Ayer, en Cauca, se encontraron dos niños presuntamente asesinados por su padre. Aunque este es un fenómeno que afecta mayoritariamente a las mujeres, vemos que tampoco los hombres escapan de la violencia intrafamiliar.

Todo lo anterior no es nuevo. De hecho, ya es tristemente común. Según cifras compartidas recientemente por el ICBF, en lo que va del año se han presentado más de 2.500 denuncias por abuso sexual de menores. El dato empeora cuando se agrega el hecho de que en esta clase de delitos el silencio suele ser la ley. ¿Cuántas niñas y niños de Colombia no son violados a diario ante el silencio de sus familiares?

Tampoco es inusual la respuesta.
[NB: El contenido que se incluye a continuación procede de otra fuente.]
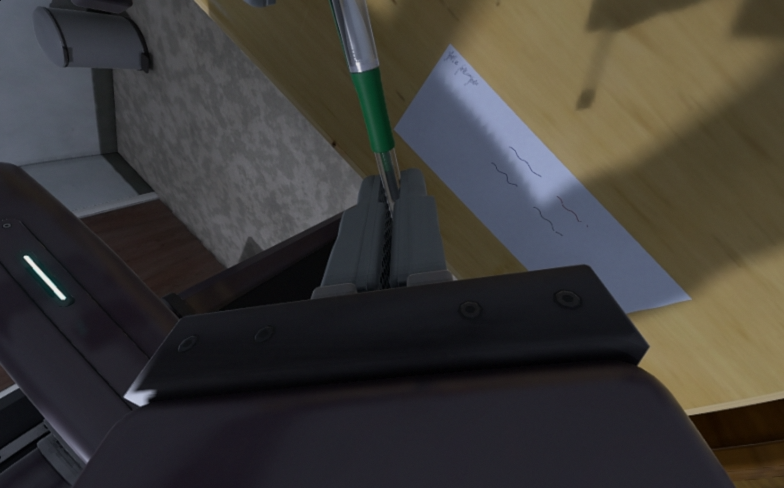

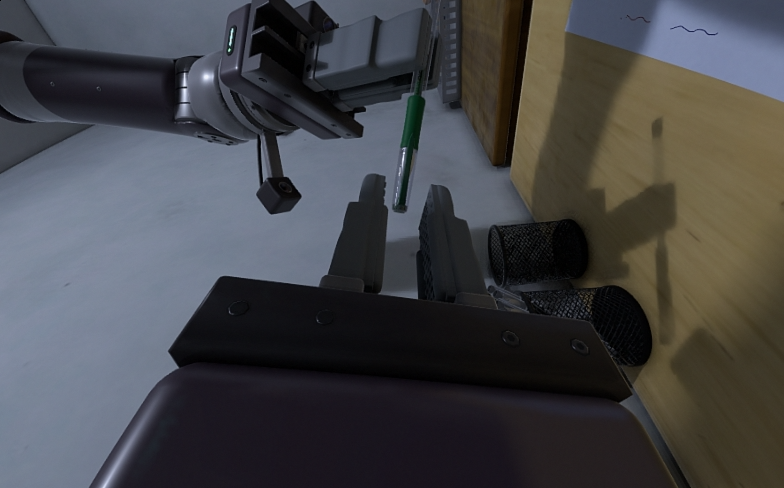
Ante cada tragedia arrecian las voces que piden cadena perpetua e, incluso, pena de muerte. El problema con esta actitud es que distrae y reduce el debate a una medida que no va a evitar que sigan ocurriendo estos hechos.

Ya hemos dedicado este espacio en repetidas ocasiones a reiterar los argumentos que demuestran la ineficiencia de la cadena perpetua, por lo que deseamos proponer que el debate se redirija a un punto ignorado y mucho más complejo: ¿cuáles son las causas detrás de estos hechos y el silencio que los rodea? ¿Por qué priman la falta de denuncia y, cuando la hay, la impunidad? ¿Qué puede hacerse para intervenir en ellas?

Cristina Plazas, directora del ICBF, dice que el problema está en las familias. No nos parece tan sencillo, entre otras porque es precisamente dentro de ellas donde surgen dinámicas perversas que favorecen la no denuncia para no “quebrar” la integridad familiar.

El feminismo sostiene que el asunto está marcado por innumerables factores culturales, por una sociedad que otorga roles de poder y hasta llega a justificar la violencia. Durante demasiado tiempo hemos celebrado y protegido esos estereotipos, tan arraigados y dañinos. El problema, claro está, es que no hay solución fácil ni inmediata. Ante eso, la frustración nos lleva a propuestas como la cadena perpetua para sentirnos, como sociedad, en control. Pero es irresponsable, ante estas atrocidades, creer que existe una solución mágica. Empecemos a discutir los temas que están en el fondo del asunto.